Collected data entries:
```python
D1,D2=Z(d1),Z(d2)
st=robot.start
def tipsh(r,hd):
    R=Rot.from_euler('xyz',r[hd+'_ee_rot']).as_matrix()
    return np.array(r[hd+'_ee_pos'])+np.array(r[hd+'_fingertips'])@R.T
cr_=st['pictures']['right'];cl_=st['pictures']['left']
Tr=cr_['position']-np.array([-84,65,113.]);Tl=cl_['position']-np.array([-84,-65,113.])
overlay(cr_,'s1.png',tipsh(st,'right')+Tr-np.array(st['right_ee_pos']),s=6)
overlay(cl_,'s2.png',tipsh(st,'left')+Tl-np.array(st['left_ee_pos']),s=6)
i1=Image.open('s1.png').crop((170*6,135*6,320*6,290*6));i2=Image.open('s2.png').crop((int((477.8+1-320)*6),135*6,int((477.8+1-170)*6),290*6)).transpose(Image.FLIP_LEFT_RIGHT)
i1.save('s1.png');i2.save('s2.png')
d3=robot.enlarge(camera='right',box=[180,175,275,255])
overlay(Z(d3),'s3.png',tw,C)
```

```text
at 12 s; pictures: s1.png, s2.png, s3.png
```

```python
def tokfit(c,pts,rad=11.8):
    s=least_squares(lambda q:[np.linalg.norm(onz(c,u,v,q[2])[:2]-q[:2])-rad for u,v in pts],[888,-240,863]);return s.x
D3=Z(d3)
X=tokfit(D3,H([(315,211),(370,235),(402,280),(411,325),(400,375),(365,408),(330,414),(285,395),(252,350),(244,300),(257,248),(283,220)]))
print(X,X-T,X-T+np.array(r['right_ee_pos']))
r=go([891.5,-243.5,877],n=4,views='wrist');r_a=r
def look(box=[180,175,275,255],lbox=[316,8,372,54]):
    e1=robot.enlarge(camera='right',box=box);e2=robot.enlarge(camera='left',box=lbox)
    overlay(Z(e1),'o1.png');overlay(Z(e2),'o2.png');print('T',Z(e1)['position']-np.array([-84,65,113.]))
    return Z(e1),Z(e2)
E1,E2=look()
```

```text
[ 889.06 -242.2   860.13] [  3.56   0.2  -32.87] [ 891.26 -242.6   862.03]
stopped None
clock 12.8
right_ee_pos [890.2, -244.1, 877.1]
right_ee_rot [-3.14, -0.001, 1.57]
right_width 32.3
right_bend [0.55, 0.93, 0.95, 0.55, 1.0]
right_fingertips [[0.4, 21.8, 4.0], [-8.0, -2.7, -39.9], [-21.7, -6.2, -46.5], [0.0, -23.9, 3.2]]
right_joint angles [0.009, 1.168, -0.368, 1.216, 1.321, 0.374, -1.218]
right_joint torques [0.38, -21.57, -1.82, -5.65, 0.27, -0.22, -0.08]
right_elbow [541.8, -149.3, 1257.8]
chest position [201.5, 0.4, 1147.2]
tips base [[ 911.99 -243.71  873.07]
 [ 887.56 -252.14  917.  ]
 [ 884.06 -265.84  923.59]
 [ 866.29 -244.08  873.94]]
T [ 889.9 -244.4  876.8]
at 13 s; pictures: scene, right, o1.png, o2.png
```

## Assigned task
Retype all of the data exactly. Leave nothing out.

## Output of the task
```python
D1,D2=Z(d1),Z(d2)
st=robot.start
def tipsh(r,hd):
    R=Rot.from_euler('xyz',r[hd+'_ee_rot']).as_matrix()
    return np.array(r[hd+'_ee_pos'])+np.array(r[hd+'_fingertips'])@R.T
cr_=st['pictures']['right'];cl_=st['pictures']['left']
Tr=cr_['position']-np.array([-84,65,113.]);Tl=cl_['position']-np.array([-84,-65,113.])
overlay(cr_,'s1.png',tipsh(st,'right')+Tr-np.array(st['right_ee_pos']),s=6)
overlay(cl_,'s2.png',tipsh(st,'left')+Tl-np.array(st['left_ee_pos']),s=6)
i1=Image.open('s1.png').crop((170*6,135*6,320*6,290*6));i2=Image.open('s2.png').crop((int((477.8+1-320)*6),135*6,int((477.8+1-170)*6),290*6)).transpose(Image.FLIP_LEFT_RIGHT)
i1.save('s1.png');i2.save('s2.png')
d3=robot.enlarge(camera='right',box=[180,175,275,255])
overlay(Z(d3),'s3.png',tw,C)
```

```text
at 12 s; pictures: s1.png, s2.png, s3.png
```

```python
def tokfit(c,pts,rad=11.8):
    s=least_squares(lambda q:[np.linalg.norm(onz(c,u,v,q[2])[:2]-q[:2])-rad for u,v in pts],[888,-240,863]);return s.x
D3=Z(d3)
X=tokfit(D3,H([(315,211),(370,235),(402,280),(411,325),(400,375),(365,408),(330,414),(285,395),(252,350),(244,300),(257,248),(283,220)]))
print(X,X-T,X-T+np.array(r['right_ee_pos']))
r=go([891.5,-243.5,877],n=4,views='wrist');r_a=r
def look(box=[180,175,275,255],lbox=[316,8,372,54]):
    e1=robot.enlarge(camera='right',box=box);e2=robot.enlarge(camera='left',box=lbox)
    overlay(Z(e1),'o1.png');overlay(Z(e2),'o2.png');print('T',Z(e1)['position']-np.array([-84,65,113.]))
    return Z(e1),Z(e2)
E1,E2=look()
```

```text
[ 889.06 -242.2   860.13] [  3.56   0.2  -32.87] [ 891.26 -242.6   862.03]
stopped None
clock 12.8
right_ee_pos [890.2, -244.1, 877.1]
right_ee_rot [-3.14, -0.001, 1.57]
right_width 32.3
right_bend [0.55, 0.93, 0.95, 0.55, 1.0]
right_fingertips [[0.4, 21.8, 4.0], [-8.0, -2.7, -39.9], [-21.7, -6.2, -46.5], [0.0, -23.9, 3.2]]
right_joint angles [0.009, 1.168, -0.368, 1.216, 1.321, 0.374, -1.218]
right_joint torques [0.38, -21.57, -1.82, -5.65, 0.27, -0.22, -0.08]
right_elbow [541.8, -149.3, 1257.8]
chest position [201.5, 0.4, 1147.2]
tips base [[ 911.99 -243.71  873.07]
 [ 887.56 -252.14  917.  ]
 [ 884.06 -265.84  923.59]
 [ 866.29 -244.08  873.94]]
T [ 889.9 -244.4  876.8]
at 13 s; pictures: scene, right, o1.png, o2.png
```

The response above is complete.